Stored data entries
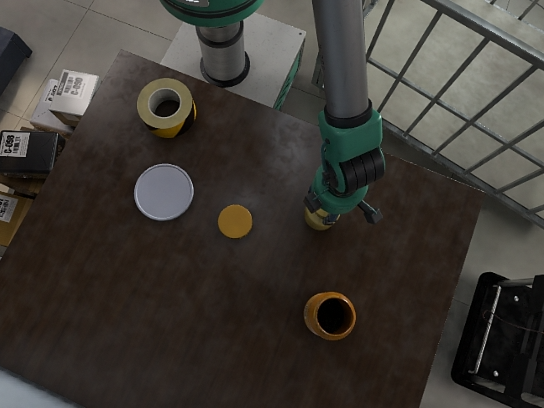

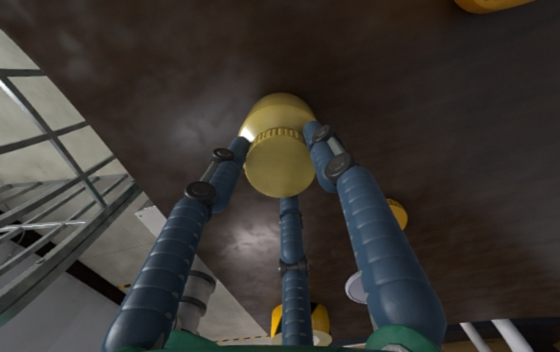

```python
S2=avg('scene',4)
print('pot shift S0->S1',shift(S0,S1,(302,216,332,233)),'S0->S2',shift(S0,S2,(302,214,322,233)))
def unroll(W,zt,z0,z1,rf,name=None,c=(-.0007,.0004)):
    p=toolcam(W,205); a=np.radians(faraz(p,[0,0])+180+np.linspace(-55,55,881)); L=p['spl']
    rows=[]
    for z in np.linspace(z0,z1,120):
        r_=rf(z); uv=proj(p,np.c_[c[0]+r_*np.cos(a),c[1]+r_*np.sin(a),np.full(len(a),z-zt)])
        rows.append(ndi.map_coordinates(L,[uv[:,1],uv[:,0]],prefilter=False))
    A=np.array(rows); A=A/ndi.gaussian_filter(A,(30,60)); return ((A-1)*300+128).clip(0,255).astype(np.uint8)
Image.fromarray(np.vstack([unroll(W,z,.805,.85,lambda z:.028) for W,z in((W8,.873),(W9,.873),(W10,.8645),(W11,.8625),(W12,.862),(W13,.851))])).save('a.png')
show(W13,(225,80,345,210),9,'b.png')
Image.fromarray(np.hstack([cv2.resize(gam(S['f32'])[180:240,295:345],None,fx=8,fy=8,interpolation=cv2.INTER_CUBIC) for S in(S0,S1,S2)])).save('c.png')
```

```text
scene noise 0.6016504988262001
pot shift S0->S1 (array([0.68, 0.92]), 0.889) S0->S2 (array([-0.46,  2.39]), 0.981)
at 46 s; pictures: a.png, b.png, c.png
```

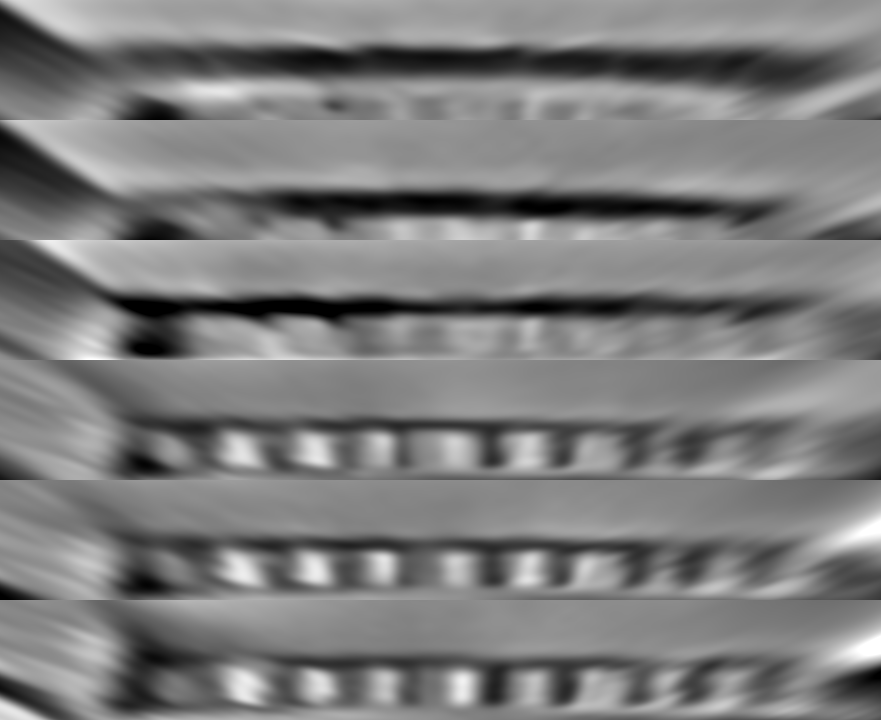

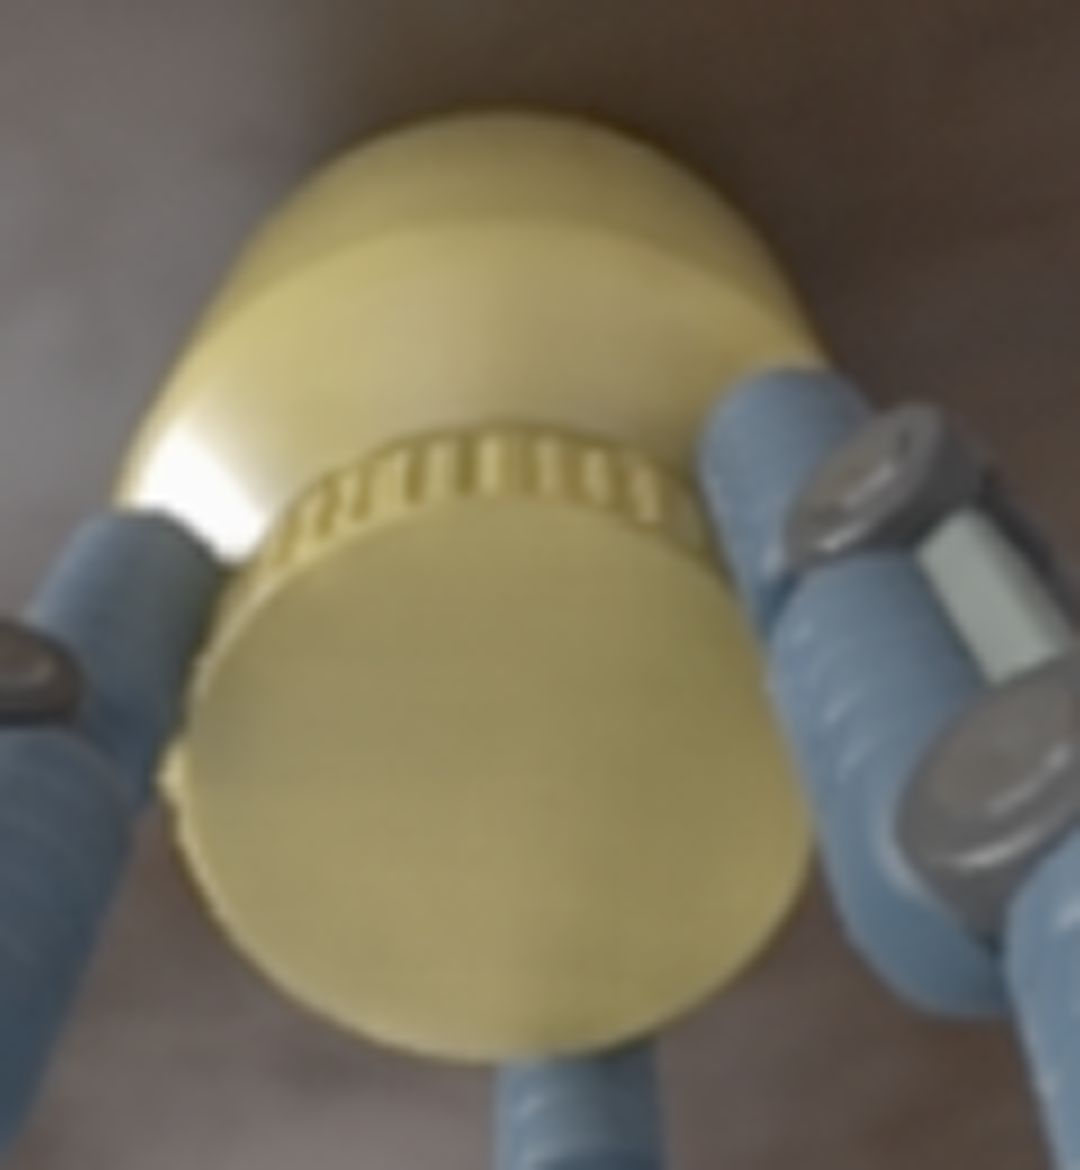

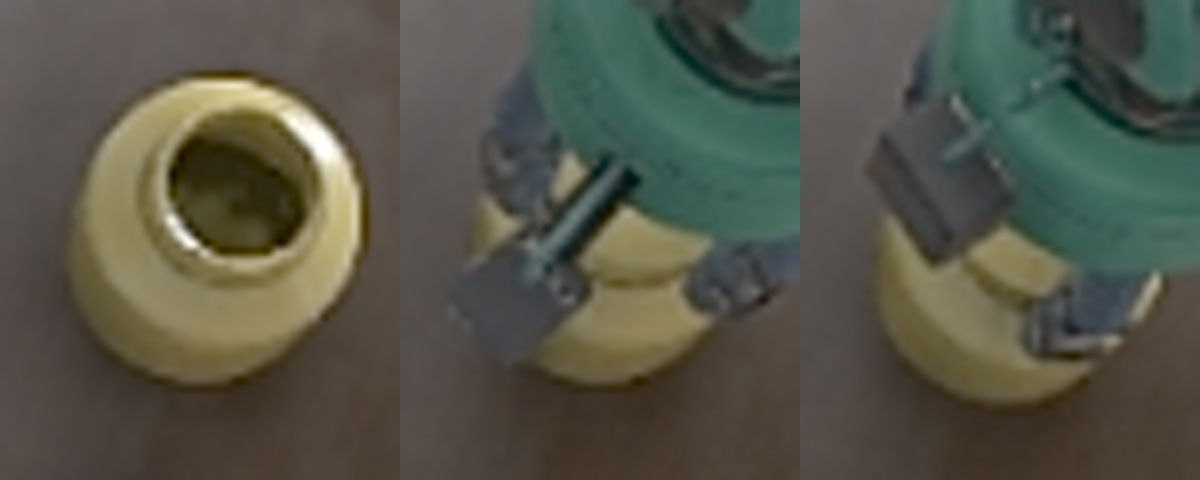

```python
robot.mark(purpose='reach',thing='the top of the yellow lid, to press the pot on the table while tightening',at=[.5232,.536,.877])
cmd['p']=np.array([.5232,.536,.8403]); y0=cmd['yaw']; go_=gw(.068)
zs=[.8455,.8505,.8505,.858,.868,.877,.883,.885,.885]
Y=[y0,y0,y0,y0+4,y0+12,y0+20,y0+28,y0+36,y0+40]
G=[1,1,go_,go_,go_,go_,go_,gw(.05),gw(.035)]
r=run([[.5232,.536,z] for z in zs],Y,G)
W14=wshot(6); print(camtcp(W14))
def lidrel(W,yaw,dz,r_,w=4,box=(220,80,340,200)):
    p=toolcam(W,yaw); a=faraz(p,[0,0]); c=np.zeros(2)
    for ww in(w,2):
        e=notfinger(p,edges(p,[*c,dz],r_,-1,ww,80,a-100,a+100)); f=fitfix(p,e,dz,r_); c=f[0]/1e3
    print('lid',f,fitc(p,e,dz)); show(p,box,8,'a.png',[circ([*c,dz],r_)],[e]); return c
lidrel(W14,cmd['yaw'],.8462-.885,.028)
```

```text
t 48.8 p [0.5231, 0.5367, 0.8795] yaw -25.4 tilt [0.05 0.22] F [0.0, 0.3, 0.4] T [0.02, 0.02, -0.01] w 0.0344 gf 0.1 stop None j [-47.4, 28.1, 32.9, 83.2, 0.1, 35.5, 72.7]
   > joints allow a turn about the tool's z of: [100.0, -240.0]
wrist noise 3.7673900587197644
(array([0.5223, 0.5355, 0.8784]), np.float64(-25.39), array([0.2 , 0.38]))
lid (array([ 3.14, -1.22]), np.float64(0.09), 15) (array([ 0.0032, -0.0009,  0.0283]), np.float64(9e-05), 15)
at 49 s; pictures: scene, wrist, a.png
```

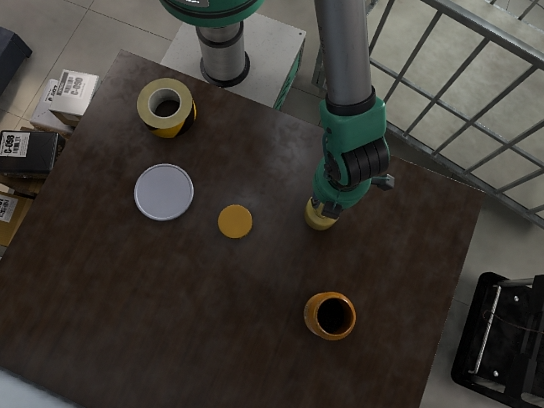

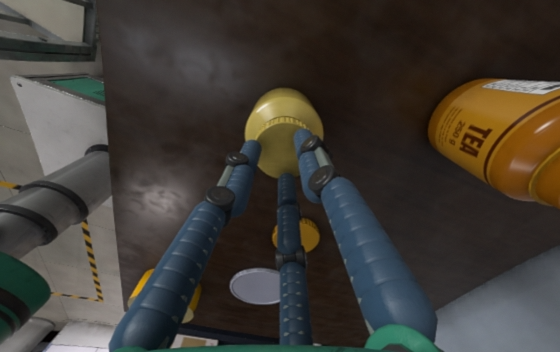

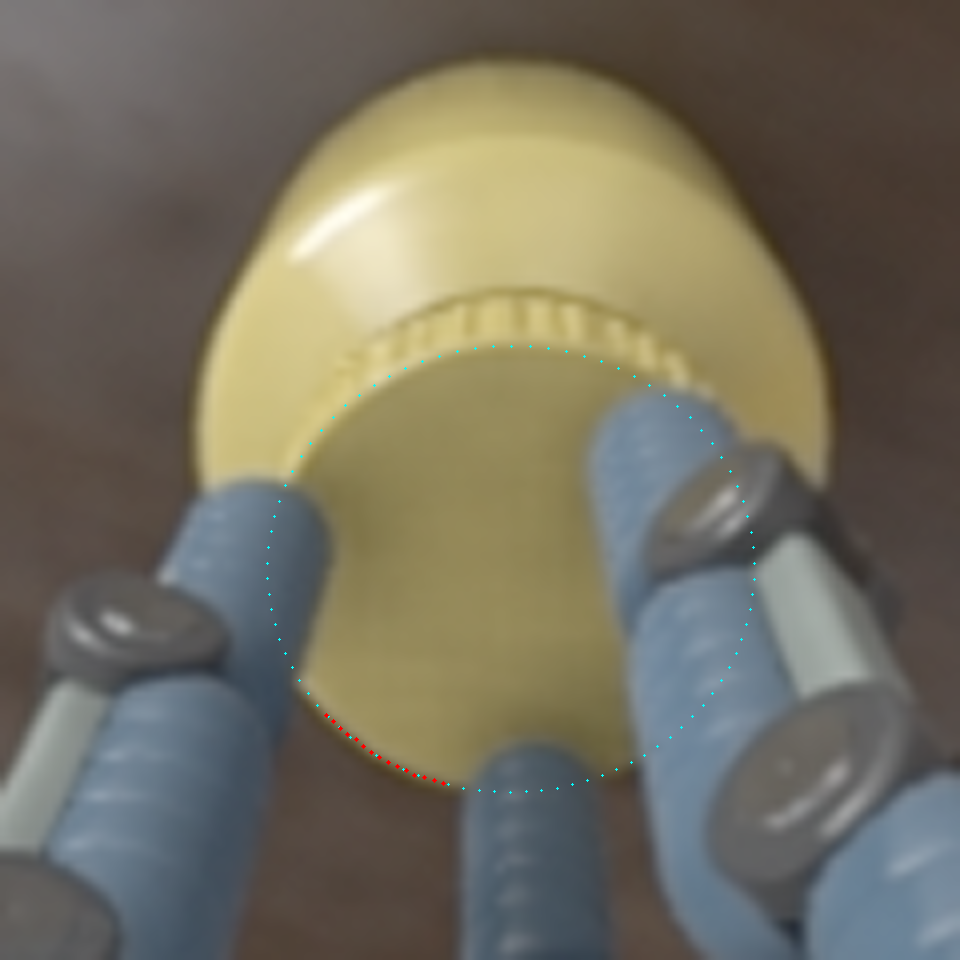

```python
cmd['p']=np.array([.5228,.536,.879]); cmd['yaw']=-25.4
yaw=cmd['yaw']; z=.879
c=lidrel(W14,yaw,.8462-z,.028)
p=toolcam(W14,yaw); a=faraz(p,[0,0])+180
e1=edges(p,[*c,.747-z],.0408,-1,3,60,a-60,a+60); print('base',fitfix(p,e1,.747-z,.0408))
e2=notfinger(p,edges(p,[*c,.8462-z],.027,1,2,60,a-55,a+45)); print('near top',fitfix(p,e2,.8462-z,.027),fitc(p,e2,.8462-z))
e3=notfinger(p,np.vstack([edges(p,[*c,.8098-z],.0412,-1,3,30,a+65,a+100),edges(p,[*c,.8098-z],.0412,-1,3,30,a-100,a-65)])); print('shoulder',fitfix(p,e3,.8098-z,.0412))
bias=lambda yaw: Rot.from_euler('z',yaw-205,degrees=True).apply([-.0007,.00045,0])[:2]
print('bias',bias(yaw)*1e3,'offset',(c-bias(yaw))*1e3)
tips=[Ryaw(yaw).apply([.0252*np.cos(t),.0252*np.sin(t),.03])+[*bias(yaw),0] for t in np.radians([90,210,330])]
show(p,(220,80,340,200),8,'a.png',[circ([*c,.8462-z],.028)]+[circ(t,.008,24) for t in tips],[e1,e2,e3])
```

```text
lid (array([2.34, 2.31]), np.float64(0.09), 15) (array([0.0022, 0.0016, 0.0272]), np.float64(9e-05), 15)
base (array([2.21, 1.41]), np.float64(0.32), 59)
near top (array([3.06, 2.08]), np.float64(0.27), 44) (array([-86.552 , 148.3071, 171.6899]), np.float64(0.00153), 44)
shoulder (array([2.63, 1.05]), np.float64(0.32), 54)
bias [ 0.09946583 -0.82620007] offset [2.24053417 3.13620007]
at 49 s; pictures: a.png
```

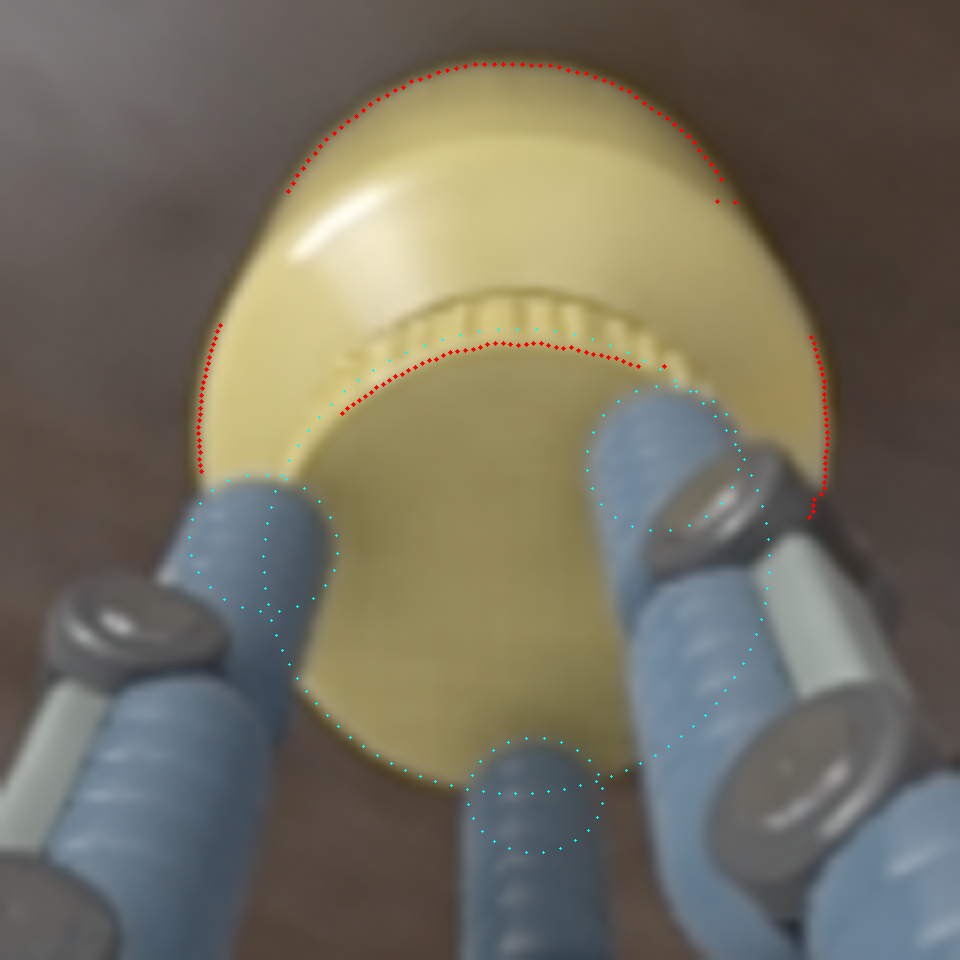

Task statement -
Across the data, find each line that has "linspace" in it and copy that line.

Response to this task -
    p=toolcam(W,205); a=np.radians(faraz(p,[0,0])+180+np.linspace(-55,55,881)); L=p['spl']
    for z in np.linspace(z0,z1,120):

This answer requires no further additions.